Sir Bert the Obscure

One of the raging debates regarding players close to the Hall of Fame is how much adjustment should be made for their playing on bad teams. What hasn’t been quantified as much is how few people actually saw each player perform. Arguments float around occasionally that, had so-and-so played in New York, he would be more appreciated. Roberto Clemente made a similar argument about himself, and it appears entirely valid, not only for him but for the star of today’s article, Bert Blyleven. Relative to current Hall of Famers, Blyleven’s career by the numbers was remarkably obscure because of his teams. There is no comparison in the Hall of Fame to Bert’s type of obscurity, and voters have no clue what to do with it.

I decided to use relative attendance totals to devise an Obscurity Factor, based on how many fans we would expect, given league averages, to have seen a certain player or heard about him based on his team’s fans. Basically, the formula (listed at the end if you’re interested) takes the season total of fans for a team (who saw the team in home games), adds it to half the average of the league without that team (average for road games), and then compares that number to 1.5 times the league average, or how much a league-average team for fans would draw for home and road. It’s something like a park factor, only it’s measuring who’s in the stands, not the distance to the stands. (If a player played for multiple teams, the team with the highest factor is chosen, since the transaction itself draws some attention.)

For example, the Yankees drew 4,271,867 fans last year; the league average with all teams included was 2,527,968. The Yankees’ expected fans number was 5,468,778, or 44 percent above that of an average AL team (3,791,952, or 1.5 times the home game average). Thus, any player who played only for the Yankees in 2007 had an Obscurity Factor of 44. Of course, we know that the Yankees draw more fans on the road than does the average team, but treating the percentages as actual numbers exaggerates the differences a little bit anyway, which should substitute for the road fan difference decently enough.

As a warm-up exercise, here are the 10 best and 10 worst Obscurity Factors since 1982 (a positive factor means more viewers):

1982 Dodgers 64           2001 Expos -48
1983 Dodgers 61           2004 Expos -45
1995 Rockies 57           1999 Expos -44
1984 Dodgers 52           2002 Expos -42
1990 Blue Jays 51         2002 Marlins -42
1996 Rockies 51           1985 Indians -40
1994 Rockies 50           1998 Expos -40
1991 Blue Jays 48         2000 Expos -40
2005 Yankees 47           1984 Indians -37
3 teams with 46           2 teams with -36

In marked contrast to the teams on the left with their oodles of rabid fans, the teams on the right at -33 or lower actually had more fans see them on the road than at home. Thus, if we consider two players of equivalent value but different media exposure—to take contemporaries from both columns, Pedro Guerrero and Andre Thornton—more fans and media are available to hype Pedro than Andre. This shouldn’t make a difference, but as anyone who tries to follow baseball outside the Red Sox/Yankees Nation/Empire knows, it does.

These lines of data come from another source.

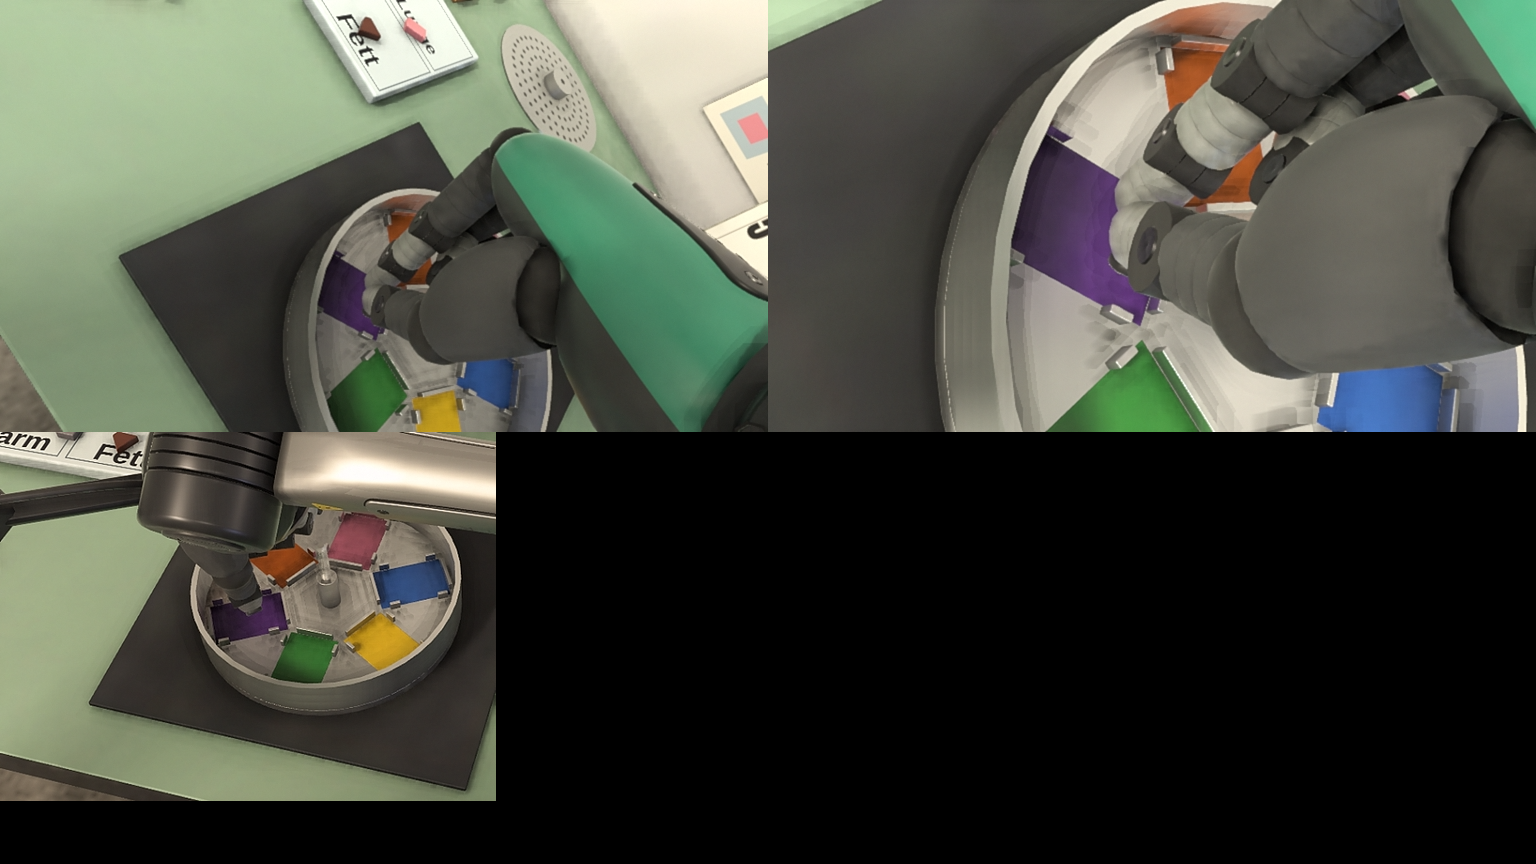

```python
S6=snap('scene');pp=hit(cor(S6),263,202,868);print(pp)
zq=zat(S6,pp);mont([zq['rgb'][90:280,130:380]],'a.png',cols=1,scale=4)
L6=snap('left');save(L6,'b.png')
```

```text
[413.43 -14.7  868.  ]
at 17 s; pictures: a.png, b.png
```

Now for the practical application: Has Bert Blyleven’s Hall of Fame case been hurt by a lack of media coverage? As far as I can tell, the answer is a loud yes. I looked at 173 Hall of Famers—those who are in the Hall at least partly for their playing and who started playing since 1901, or at least played ten years after 1901—and calculated their overall Obscurity Factors and average obscurity per season. (I omitted the Federal League from all calculations, because it’s hard to talk about fan bases when the teams lasted only two years (“Oh, those passionate Newark fanatics…”).)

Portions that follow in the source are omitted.